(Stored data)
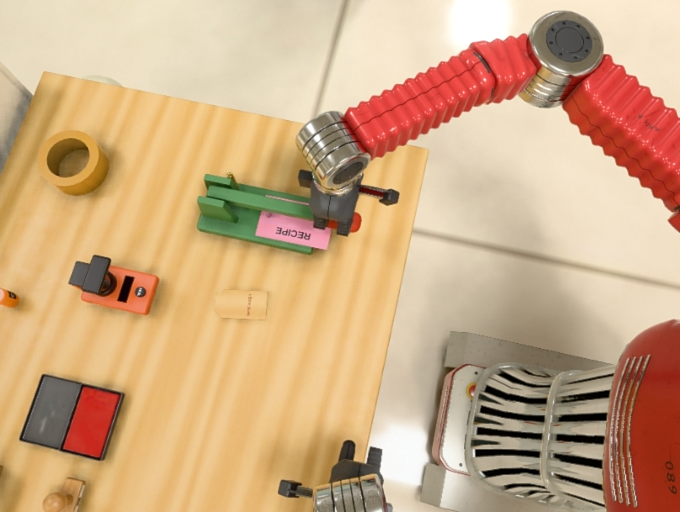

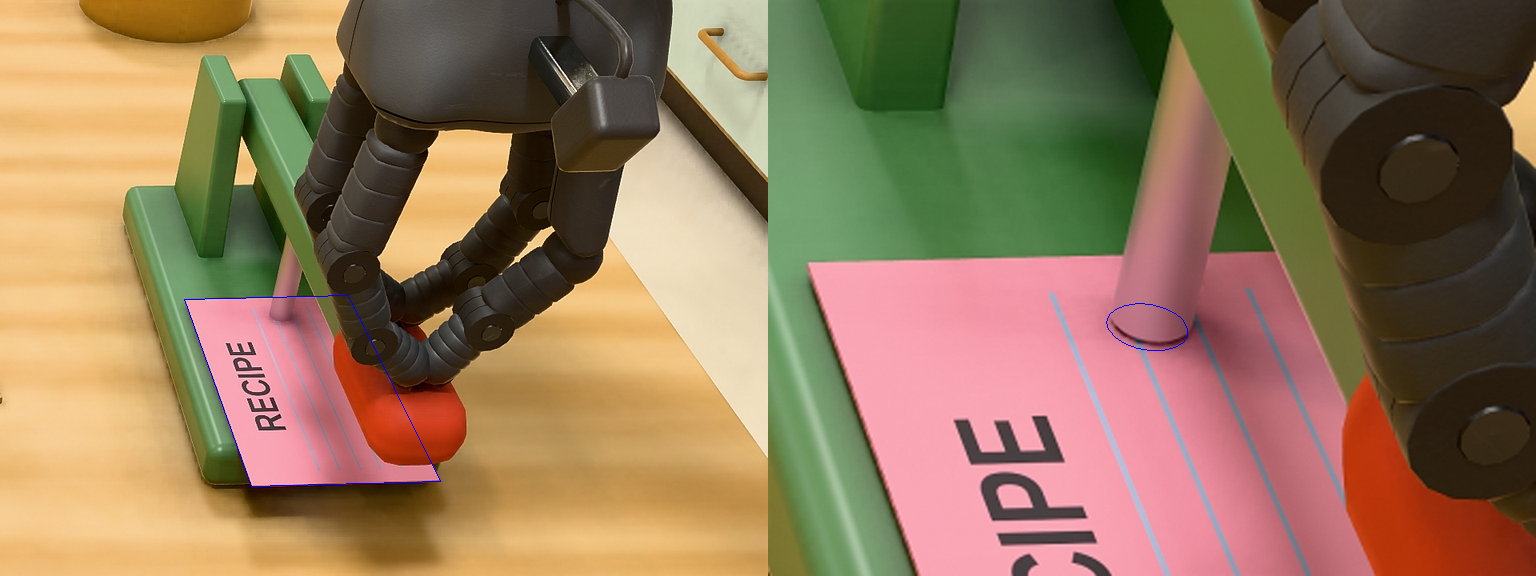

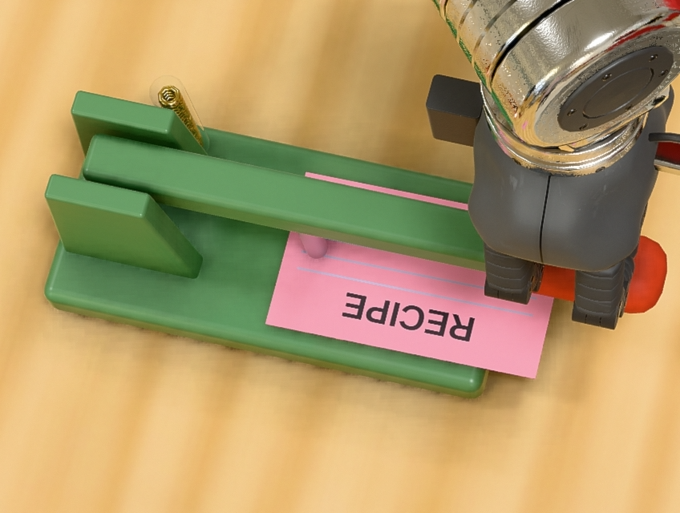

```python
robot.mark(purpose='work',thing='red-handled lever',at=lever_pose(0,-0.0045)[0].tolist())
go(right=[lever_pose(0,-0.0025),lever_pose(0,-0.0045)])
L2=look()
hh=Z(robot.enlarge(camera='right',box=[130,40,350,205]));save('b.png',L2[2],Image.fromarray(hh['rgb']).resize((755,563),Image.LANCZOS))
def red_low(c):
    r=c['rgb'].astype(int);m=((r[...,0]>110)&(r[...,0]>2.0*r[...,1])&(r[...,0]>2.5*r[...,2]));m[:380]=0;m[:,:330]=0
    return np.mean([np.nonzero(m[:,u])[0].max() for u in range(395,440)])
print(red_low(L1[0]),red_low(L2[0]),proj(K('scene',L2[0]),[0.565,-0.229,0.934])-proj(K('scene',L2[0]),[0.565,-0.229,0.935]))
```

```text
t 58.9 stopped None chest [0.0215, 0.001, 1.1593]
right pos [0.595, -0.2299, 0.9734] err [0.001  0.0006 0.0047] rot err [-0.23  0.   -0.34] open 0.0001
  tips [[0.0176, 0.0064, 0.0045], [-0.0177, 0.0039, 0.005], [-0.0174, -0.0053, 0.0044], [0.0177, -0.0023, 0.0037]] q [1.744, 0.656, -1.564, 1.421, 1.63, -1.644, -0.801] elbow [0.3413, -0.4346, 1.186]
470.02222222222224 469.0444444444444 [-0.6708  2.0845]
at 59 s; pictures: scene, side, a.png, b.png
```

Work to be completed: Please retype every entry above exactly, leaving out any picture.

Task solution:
```python
robot.mark(purpose='work',thing='red-handled lever',at=lever_pose(0,-0.0045)[0].tolist())
go(right=[lever_pose(0,-0.0025),lever_pose(0,-0.0045)])
L2=look()
hh=Z(robot.enlarge(camera='right',box=[130,40,350,205]));save('b.png',L2[2],Image.fromarray(hh['rgb']).resize((755,563),Image.LANCZOS))
def red_low(c):
    r=c['rgb'].astype(int);m=((r[...,0]>110)&(r[...,0]>2.0*r[...,1])&(r[...,0]>2.5*r[...,2]));m[:380]=0;m[:,:330]=0
    return np.mean([np.nonzero(m[:,u])[0].max() for u in range(395,440)])
print(red_low(L1[0]),red_low(L2[0]),proj(K('scene',L2[0]),[0.565,-0.229,0.934])-proj(K('scene',L2[0]),[0.565,-0.229,0.935]))
```

```text
t 58.9 stopped None chest [0.0215, 0.001, 1.1593]
right pos [0.595, -0.2299, 0.9734] err [0.001  0.0006 0.0047] rot err [-0.23  0.   -0.34] open 0.0001
  tips [[0.0176, 0.0064, 0.0045], [-0.0177, 0.0039, 0.005], [-0.0174, -0.0053, 0.0044], [0.0177, -0.0023, 0.0037]] q [1.744, 0.656, -1.564, 1.421, 1.63, -1.644, -0.801] elbow [0.3413, -0.4346, 1.186]
470.02222222222224 469.0444444444444 [-0.6708  2.0845]
at 59 s; pictures: scene, side, a.png, b.png
```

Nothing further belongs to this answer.